After unveiling an economic rescue program with a cost likely to exceed a trillion dollars, the president is now eager to emphasize his commitment to fiscal rectitude over the long term. On Monday, the White House convenes a summit on fiscal discipline, to begin tackling the burgeoning costs of entitlements such as Social Security and Medicare, address the tax code and look at budget rules to force austerity.
On Tuesday night, an address to a joint session of Congress will focus on the shared sacrifices needed to tame a national debt that is nearing $11 trillion, counting the $4.3 trillion in borrowed funds from Social Security. And on Thursday, Mr. Obama will unveil a budget blueprint that tips his hand on long-term tax, entitlement, energy and health-care policies.

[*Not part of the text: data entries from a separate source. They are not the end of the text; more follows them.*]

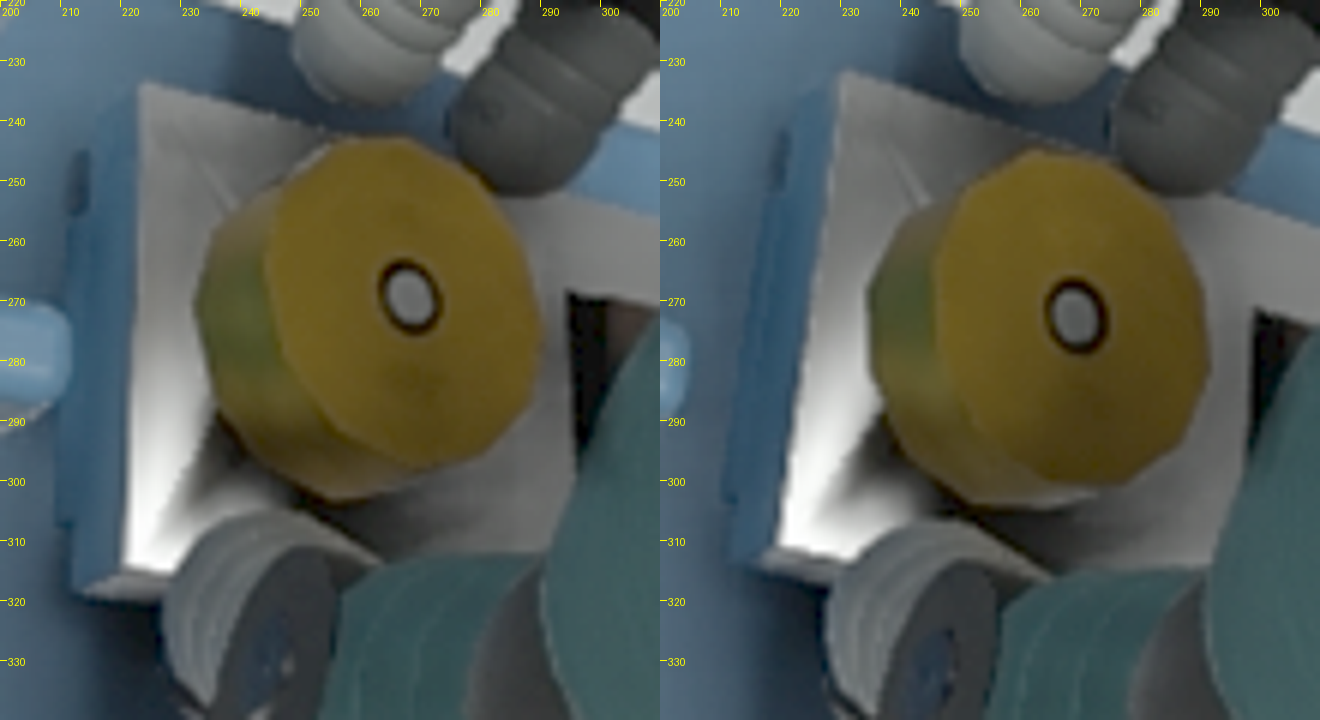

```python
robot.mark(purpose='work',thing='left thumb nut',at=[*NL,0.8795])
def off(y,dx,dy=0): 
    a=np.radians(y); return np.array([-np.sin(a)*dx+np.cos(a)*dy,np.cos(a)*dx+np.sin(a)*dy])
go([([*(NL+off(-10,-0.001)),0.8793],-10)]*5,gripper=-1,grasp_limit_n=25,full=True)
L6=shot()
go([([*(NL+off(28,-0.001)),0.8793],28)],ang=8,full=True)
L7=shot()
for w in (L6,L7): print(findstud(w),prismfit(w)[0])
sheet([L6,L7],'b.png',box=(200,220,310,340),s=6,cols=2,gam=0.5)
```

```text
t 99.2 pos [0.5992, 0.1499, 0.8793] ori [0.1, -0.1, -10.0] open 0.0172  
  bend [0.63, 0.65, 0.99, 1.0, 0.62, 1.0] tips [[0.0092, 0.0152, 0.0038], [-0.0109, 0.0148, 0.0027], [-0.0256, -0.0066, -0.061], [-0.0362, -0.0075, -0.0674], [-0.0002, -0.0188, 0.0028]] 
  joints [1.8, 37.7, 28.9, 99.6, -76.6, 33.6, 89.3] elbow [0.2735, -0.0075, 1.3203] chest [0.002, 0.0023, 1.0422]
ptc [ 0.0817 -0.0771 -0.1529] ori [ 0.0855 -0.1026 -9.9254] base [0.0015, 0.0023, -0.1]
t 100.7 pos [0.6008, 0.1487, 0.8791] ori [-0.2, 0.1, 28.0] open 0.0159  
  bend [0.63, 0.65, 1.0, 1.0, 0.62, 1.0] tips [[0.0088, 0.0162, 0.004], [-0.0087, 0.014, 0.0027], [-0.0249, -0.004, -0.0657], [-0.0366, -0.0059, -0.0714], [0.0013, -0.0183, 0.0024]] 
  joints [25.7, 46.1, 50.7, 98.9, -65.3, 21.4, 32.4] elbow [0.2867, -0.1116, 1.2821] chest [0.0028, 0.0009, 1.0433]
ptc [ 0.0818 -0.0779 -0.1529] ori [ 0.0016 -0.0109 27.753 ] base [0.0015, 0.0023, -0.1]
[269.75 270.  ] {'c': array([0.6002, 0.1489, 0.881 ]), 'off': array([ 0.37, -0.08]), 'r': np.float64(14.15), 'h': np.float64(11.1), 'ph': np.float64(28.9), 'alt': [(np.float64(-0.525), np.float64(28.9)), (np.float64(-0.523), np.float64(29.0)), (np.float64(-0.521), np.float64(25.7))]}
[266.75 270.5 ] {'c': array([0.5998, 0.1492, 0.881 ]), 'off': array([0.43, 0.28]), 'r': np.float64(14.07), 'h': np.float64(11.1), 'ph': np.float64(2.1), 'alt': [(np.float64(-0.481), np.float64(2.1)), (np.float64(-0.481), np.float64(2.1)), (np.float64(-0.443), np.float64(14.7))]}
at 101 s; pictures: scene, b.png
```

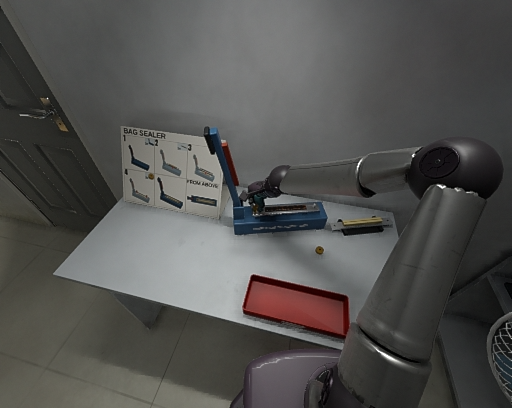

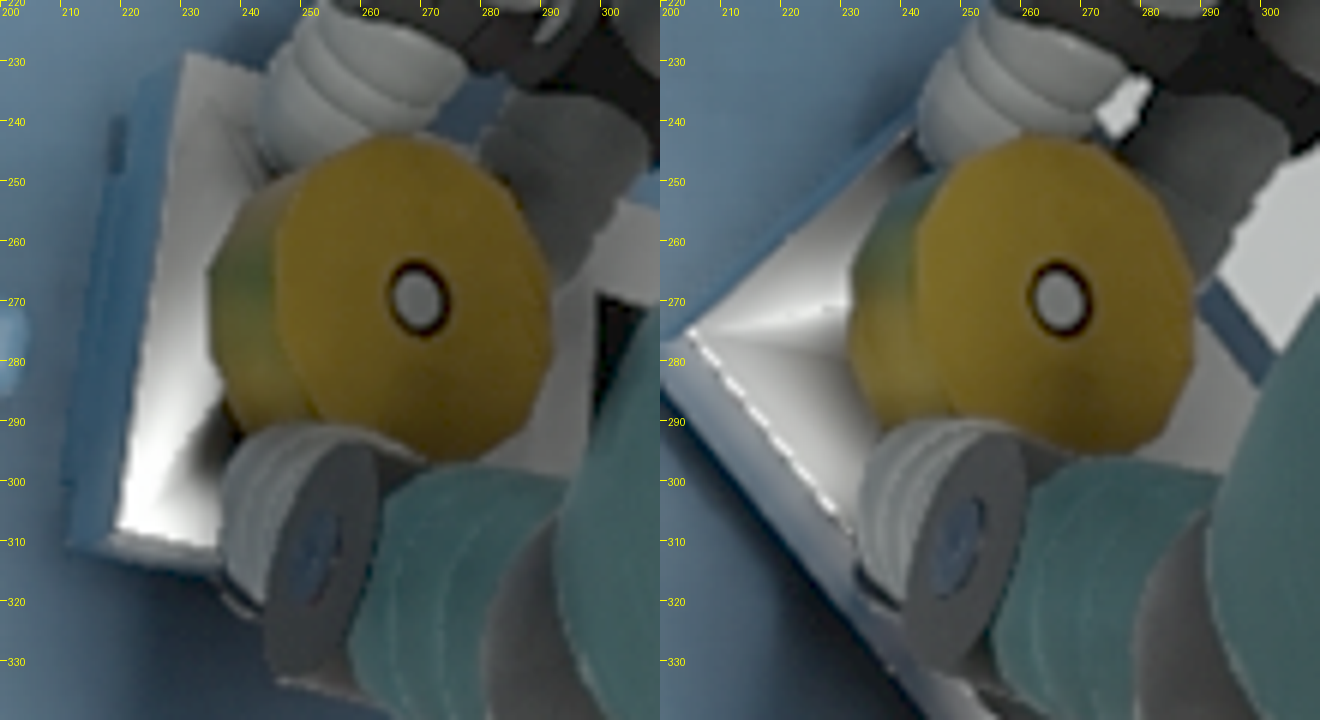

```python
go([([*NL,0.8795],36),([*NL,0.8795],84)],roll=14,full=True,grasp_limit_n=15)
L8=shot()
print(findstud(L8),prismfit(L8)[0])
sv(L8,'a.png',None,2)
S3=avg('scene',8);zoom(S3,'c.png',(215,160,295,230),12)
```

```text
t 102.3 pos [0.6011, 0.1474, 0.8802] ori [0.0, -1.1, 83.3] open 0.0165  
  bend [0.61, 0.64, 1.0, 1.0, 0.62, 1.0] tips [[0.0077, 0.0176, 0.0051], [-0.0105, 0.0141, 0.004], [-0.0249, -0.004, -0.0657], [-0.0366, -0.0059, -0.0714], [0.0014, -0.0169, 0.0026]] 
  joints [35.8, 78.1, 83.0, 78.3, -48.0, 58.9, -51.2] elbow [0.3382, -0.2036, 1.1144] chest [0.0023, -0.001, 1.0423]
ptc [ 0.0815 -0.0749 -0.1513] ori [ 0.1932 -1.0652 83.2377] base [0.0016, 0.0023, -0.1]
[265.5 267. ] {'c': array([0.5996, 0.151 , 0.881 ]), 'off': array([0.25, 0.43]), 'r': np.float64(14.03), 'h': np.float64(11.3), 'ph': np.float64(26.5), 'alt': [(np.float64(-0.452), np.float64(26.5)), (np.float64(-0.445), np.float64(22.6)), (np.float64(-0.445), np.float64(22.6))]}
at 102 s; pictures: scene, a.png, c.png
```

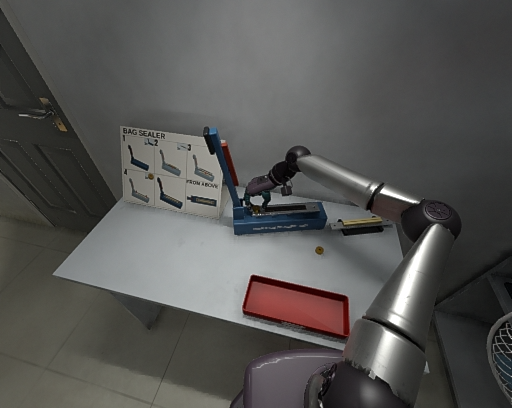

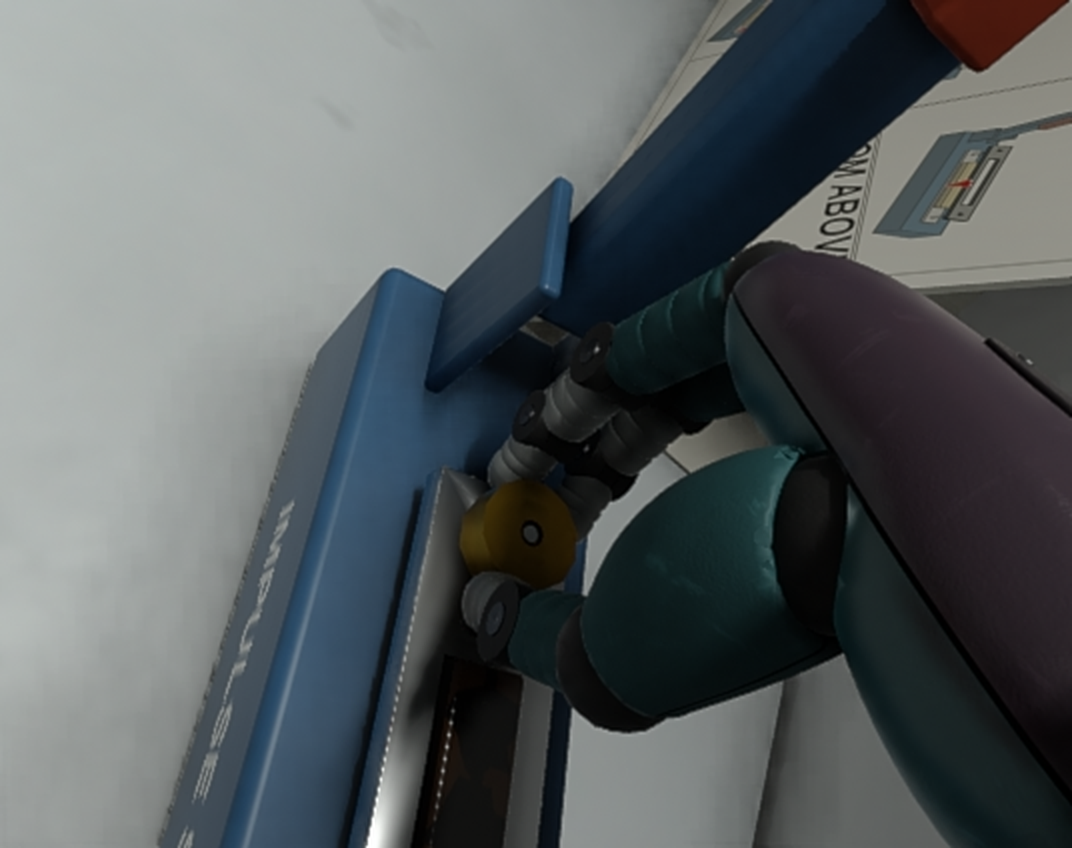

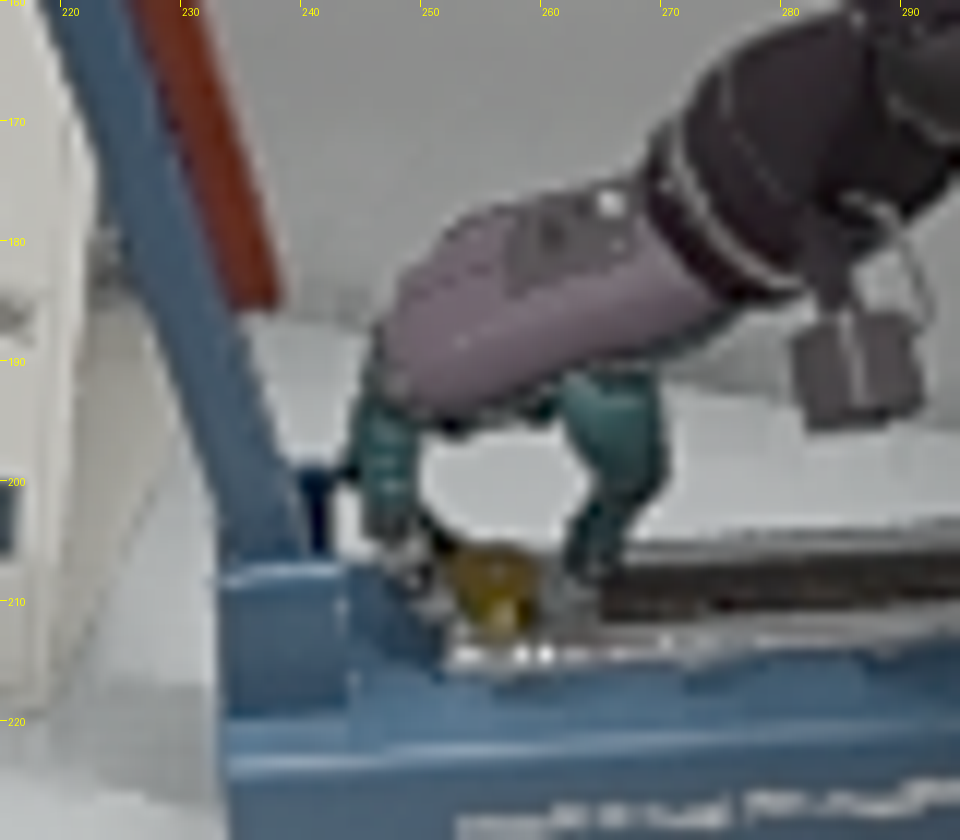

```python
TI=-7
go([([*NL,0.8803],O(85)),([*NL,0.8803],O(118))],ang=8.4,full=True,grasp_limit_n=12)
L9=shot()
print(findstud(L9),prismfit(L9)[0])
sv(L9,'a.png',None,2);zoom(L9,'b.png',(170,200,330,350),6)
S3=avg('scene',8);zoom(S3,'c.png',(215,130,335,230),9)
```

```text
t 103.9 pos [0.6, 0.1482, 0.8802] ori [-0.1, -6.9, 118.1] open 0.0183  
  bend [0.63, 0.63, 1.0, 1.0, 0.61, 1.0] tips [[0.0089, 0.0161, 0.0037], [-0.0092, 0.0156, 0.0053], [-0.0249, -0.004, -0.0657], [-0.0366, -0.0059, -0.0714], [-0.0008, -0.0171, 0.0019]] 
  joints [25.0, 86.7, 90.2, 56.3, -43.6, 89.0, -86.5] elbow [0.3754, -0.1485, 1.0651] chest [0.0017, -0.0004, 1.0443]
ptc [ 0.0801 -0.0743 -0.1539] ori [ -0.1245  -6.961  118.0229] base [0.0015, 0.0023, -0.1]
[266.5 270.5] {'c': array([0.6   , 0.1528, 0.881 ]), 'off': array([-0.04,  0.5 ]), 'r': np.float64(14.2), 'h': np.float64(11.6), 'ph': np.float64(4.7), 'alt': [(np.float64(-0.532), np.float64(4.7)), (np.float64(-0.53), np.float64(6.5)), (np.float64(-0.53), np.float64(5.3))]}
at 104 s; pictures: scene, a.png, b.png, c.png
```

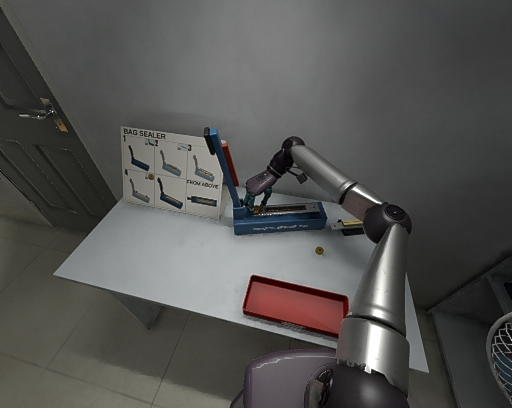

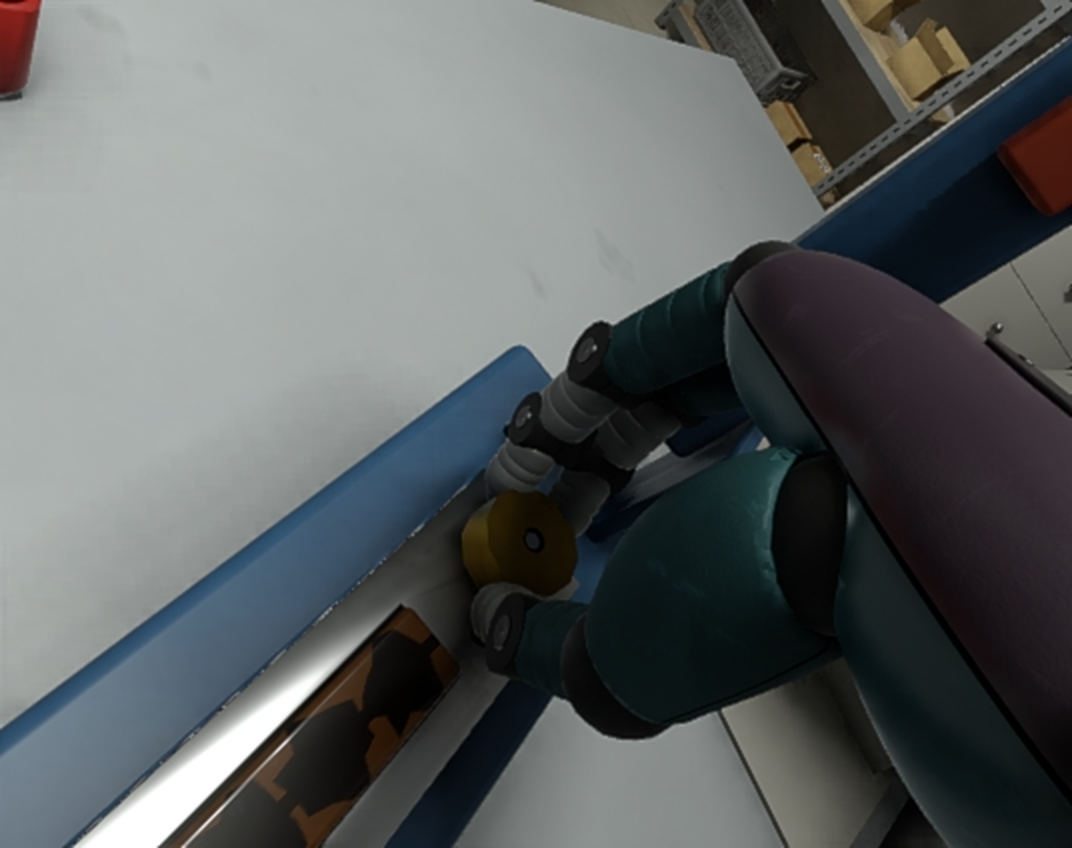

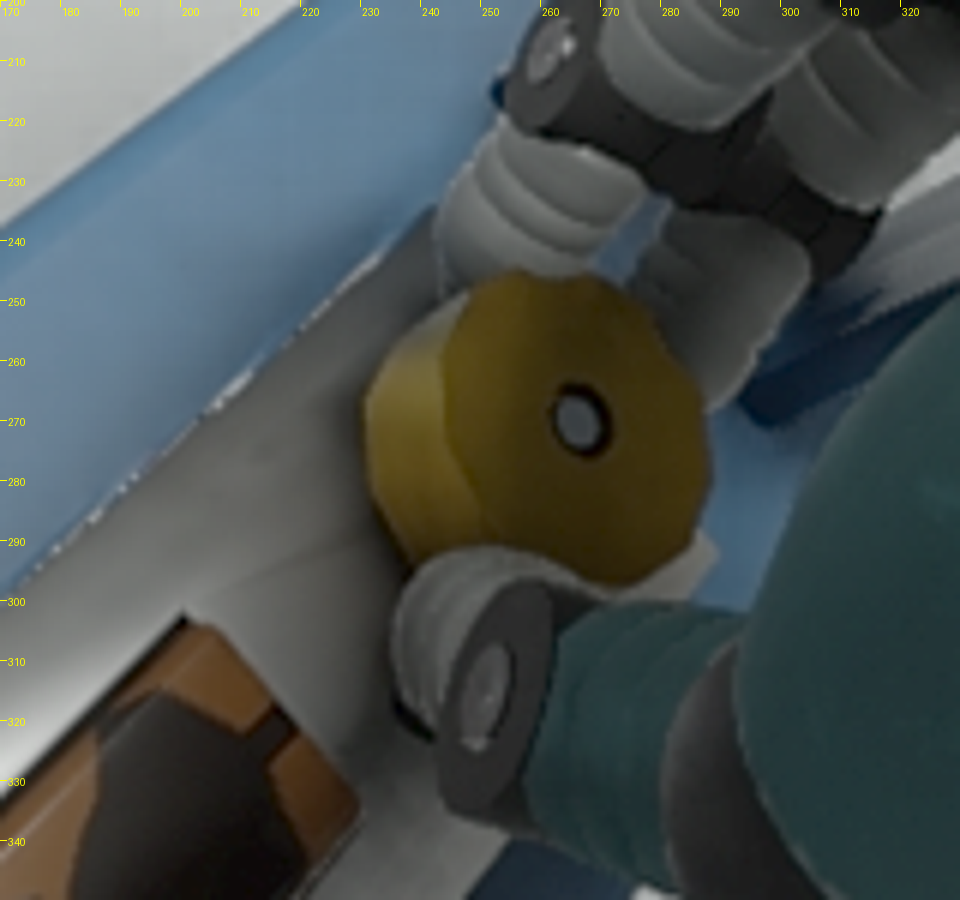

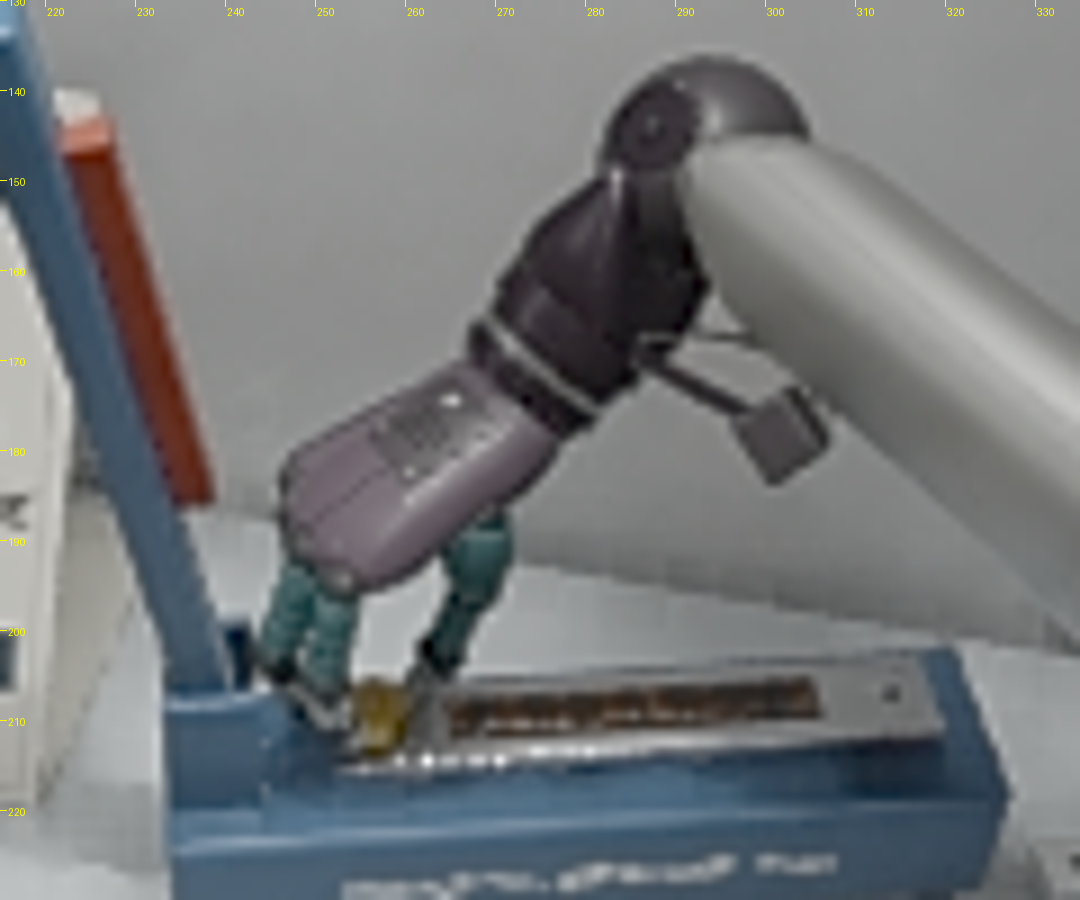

The $533 billion deficit in 2013 will include anticipated costs for his plan to offer near-universal health care. It will also include revenues from a planned greenhouse-gas reduction effort in which businesses will have to purchase permits from the government to emit carbon dioxide and other emissions contributing to global warming. Subsidies for Medicare-managed care plans, known as Medicare Advantage, would be eliminated. Hedge-fund and private-equity managers would see their fees taxed as income, at 35% next year, not at the 15% capital gains rate.
But administration aides say the budget will go to unprecedented lengths to show the true extent of the government's dire fiscal condition. In a break from the budget policies of the Bush administration, the Obama budget will account for future war costs in Iraq and Afghanistan and will show the annual cost of staving off the growth of the alternative minimum tax, a levy imposed in 1969 to ensure the rich pay some taxes but increasingly threatening the middle class. The cost of that AMT "patch" was $70 billion this year.
The budget will also include the cost of staving off cuts to physician reimbursements under Medicare, a budget-cutting measure approved in the 1990s but abrogated by Congress every year. And it will assume about $20 billion for disaster assistance every year, an assumption that has never been done before, although such emergency expenditures have become routine.
Including those will make the budget picture considerably worse, the administration official said. "But we're being honest, to an unprecedented degree," he added. "That is something that is very important personally to the president."
The budget will also show the cost of extending some of the programs in the two-year stimulus plan, such as the $800-per-couple Making Work Pay tax cut. It assumes the extension of the bulk of the Bush tax cuts, such as cuts to all but the top two income tax brackets. The estate tax, which is now scheduled for total repeal in 2010, will instead be preserved and extended permanently at the current levels, with an exemption on the value of estates below $3.5 million -- $7 million for couples – and a tax rate of 45% on the value of estates above that level.